A Study to Investigate the Effects of BMS-986278 on Drospirenone and Ethinyl Estradiol Drug Levels in Healthy Female Participants

Status:
Completed

Trial end date:
2023-12-11

Target enrollment:
0

Participant gender:
Female

Summary

The purpose of the study is to assess the effects of BMS-986278 on Drospirenone (DRSP) and Ethinyl Estradiol (EE) when administered as a combined oral contraceptive in healthy female participants.

Phase:

Phase 1

Accepts Healthy Volunteers?

Accepts Healthy Volunteers

Details

Lead Sponsor:

Bristol-Myers Squibb

Treatments:

Drospirenone
Drospirenone and ethinyl estradiol combination
Estradiol
Ethinyl Estradiol

Criteria

Inclusion Criteria:

- Body mass index between 18.0 and 32.0 kilograms/meter square (kg/m^2), inclusive.

- Body weight ≥ 45 kg.

- Healthy females, as determined by physical examination and clinical laboratory
assessments (including chemistry, hematology, coagulation, and urinalysis) within the
normal range at the screening visit and on Day -1, as applicable.

Exclusion Criteria:

- Any significant acute or chronic medical illness.

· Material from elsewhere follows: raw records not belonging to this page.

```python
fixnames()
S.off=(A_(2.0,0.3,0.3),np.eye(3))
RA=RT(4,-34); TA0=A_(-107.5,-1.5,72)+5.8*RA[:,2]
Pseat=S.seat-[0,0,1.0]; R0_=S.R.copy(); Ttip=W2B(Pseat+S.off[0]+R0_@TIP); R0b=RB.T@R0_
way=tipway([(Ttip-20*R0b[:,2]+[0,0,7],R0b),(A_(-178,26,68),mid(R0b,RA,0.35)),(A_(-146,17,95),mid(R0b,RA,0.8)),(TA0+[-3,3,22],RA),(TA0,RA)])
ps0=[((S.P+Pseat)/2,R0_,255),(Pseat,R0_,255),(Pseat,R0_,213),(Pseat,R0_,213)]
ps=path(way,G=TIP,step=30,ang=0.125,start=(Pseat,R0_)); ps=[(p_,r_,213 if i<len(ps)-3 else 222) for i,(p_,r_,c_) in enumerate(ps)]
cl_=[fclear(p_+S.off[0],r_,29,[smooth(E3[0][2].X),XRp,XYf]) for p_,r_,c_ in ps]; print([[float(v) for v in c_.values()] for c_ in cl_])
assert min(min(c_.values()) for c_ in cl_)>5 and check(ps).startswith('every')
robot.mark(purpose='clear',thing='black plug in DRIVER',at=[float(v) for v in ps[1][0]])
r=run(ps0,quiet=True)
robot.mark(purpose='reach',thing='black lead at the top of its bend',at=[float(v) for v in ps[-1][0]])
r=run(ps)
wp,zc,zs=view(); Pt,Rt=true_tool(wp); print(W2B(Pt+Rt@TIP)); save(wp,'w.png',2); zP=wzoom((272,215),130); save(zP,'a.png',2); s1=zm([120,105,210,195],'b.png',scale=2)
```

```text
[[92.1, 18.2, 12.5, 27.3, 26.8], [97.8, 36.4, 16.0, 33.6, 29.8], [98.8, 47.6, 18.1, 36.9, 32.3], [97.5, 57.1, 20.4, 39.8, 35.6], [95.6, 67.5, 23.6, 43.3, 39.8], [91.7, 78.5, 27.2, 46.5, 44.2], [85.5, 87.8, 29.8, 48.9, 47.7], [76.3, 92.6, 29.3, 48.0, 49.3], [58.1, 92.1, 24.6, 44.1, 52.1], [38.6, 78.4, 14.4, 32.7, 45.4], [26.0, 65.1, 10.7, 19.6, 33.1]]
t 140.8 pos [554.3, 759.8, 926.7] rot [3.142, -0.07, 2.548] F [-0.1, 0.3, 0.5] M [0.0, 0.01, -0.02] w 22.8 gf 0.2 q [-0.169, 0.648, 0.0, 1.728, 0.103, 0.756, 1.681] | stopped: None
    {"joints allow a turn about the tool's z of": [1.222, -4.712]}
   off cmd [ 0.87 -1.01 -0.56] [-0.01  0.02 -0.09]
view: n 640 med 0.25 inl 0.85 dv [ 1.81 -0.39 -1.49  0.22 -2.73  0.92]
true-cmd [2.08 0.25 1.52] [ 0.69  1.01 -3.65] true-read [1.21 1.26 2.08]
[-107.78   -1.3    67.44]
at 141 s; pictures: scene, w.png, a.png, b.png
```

- Any gastrointestinal (GI) disease or surgery (including cholecystectomy) or other
procedures (eg, bariatric procedures) that could affect drug absorption, distribution,
metabolism, and excretion. Note: Appendectomy is allowed (12 months prior to
screening).

- Any other clinically significant medical, psychiatric, and/or social reason, or other
active issues, especially eye issues, as determined by the investigator.

Note: Other protocol-defined inclusion/exclusion criteria apply.